Toxic (Denazen #2)(49)
If she was suspicious, it didn’t show. In fact, nothing showed with Daun. She was easygoing and mellow to the point that you wanted to check her pulse once in a while to be sure she was still alive. She rarely spoke and hardly ever mingled with the other hotel guests. “I’m leaving in two days. Whatever you say will leave with me.”
“Leaving?”
She smiled and ran a hand along the edge of her comforter. “It’s time to move on. What can I do for you?”
I knew my first request was a no before I even asked. Mom and Ginger would have already thought of it. Still, in order to get it out of my head, I had to hear it for myself. “You know about the Supremacy project, right?”
Understanding bloomed in her eyes. Frowning, she gave her head a slight shake. “I’m sorry. There is nothing I can do for you.”
I nodded. Well, at least I knew for sure now. I’d never been one for what ifs. “I figured. Didn’t hurt to try, though. There’s something else.”
She’d expected the Supremacy question. The fact that there was something else had caught her off guard. “Oh?”
“This is where the secret part comes in.” I rose from the chair, cringing, and pulled aside the shoulder of my T-shirt. “Is there anything you can do for this?”
She did her best to hide her surprise but failed. “What—”
I fixed my shirt and sank back into the chair. The last few hours the pain had changed a little, and it was making me nervous. Now instead of a dull ache or stabbing sensation, it was hot and cold.
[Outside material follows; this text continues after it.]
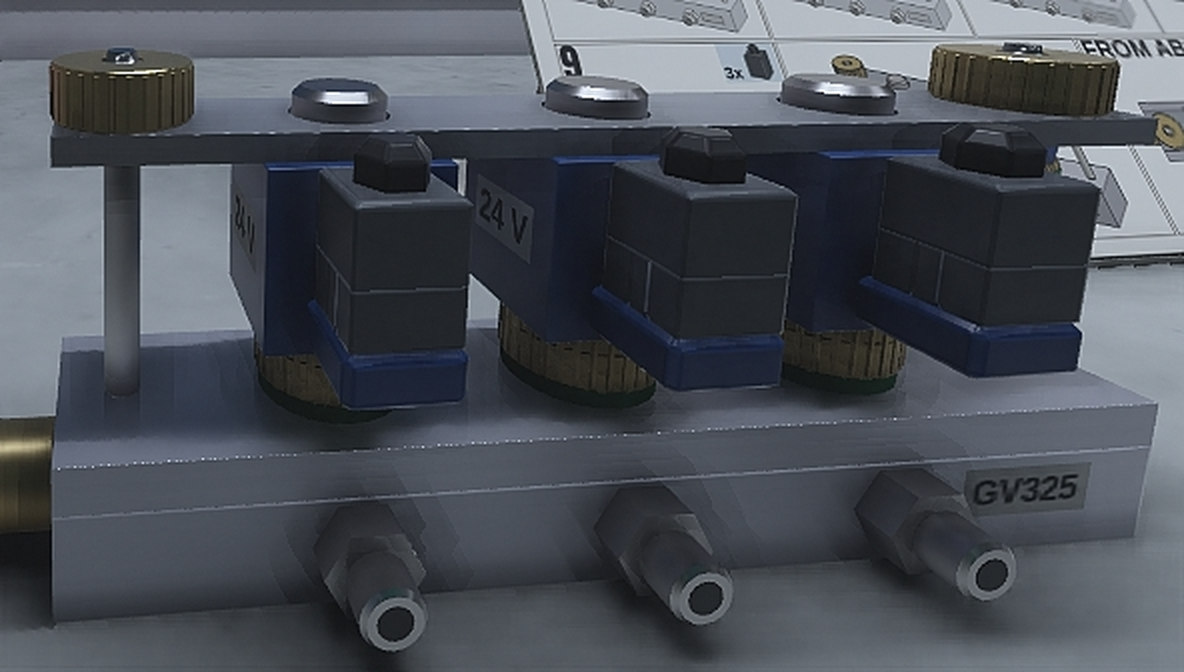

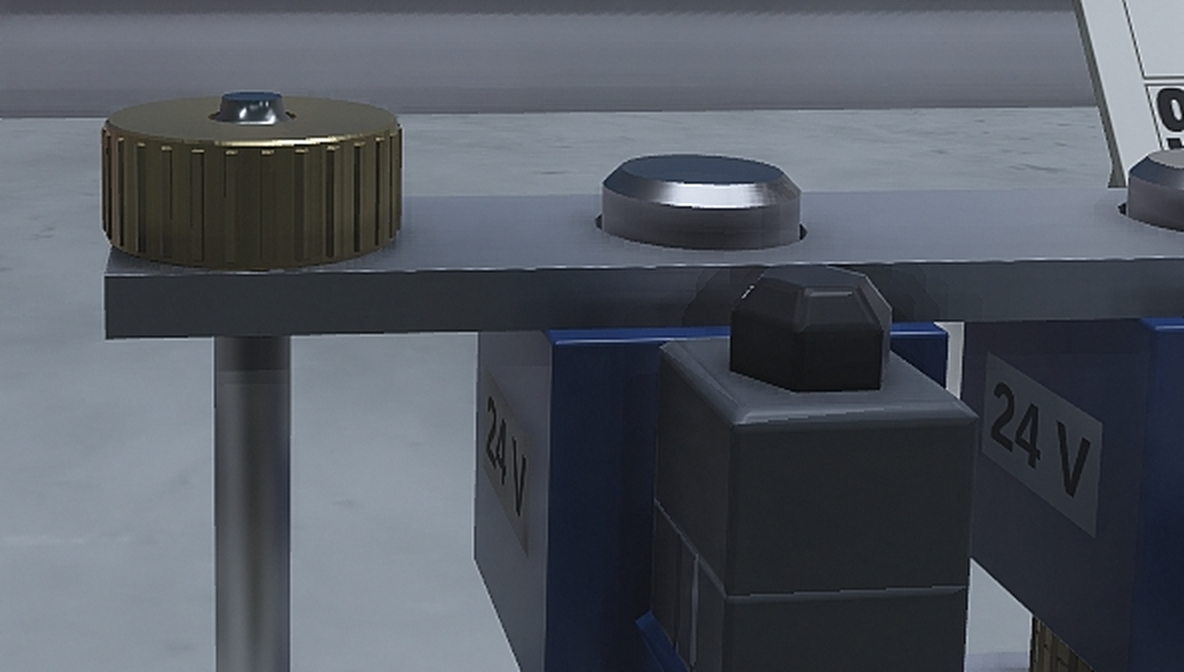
One minute I had the chills, like I was standing in the middle of the Arctic shelf, and the next I was on fire. Every limb burning to the point I was sure I’d combust. Currently the chill was setting back in. I was starting to consider that Dad might be telling the truth.
I wrapped my arms around my shoulders and sighed. “It’s some kind of poison. I did something stupid, and one of Dad’s employees did this to me.”
“This is from a Six?”
I nodded.
She stepped forward and brushed my shirt aside, placing her hand against my bare skin. Her touch was surprisingly cool, like the stethoscope at the doctor’s office, and I jumped a little on contact. “Stay still,” she whispered, closing her eyes.
Several moments passed before she opened her eyes. “Give it to me straight, Doc,” I joked. I had to. The look in her eyes? So not encouraging.
“I’m sorry, Dez. I can’t do anything for you.”
“At all?”
“This is beyond my abilities—and it’s serious. Possibly life threatening.”
I felt like a balloon had popped inside my chest. As if mocking me, a rush of heat and a sharp pang skittered down my left arm to my fingers. Possibly life threatening? That was not something I wanted to hear. Standing, I said, “I understand. I had to at least try.”
“May I ask why you aren’t telling the others?”
“My dad’s got these two Sixes—one poisons with his touch and the other heals. He says he’ll give me the cure if I turn myself over to him.”
She frowned. “And you’re afraid Kale will offer to go in your place?”
Again I nodded. “I can’t let him go back there. Especially since it might be a moot point, anyway. So far all but one of the kids from the Supremacy project that hit eighteen are dead.” There. Dead. I’d finally said it out loud. It wasn’t even as hard as I thought it’d be.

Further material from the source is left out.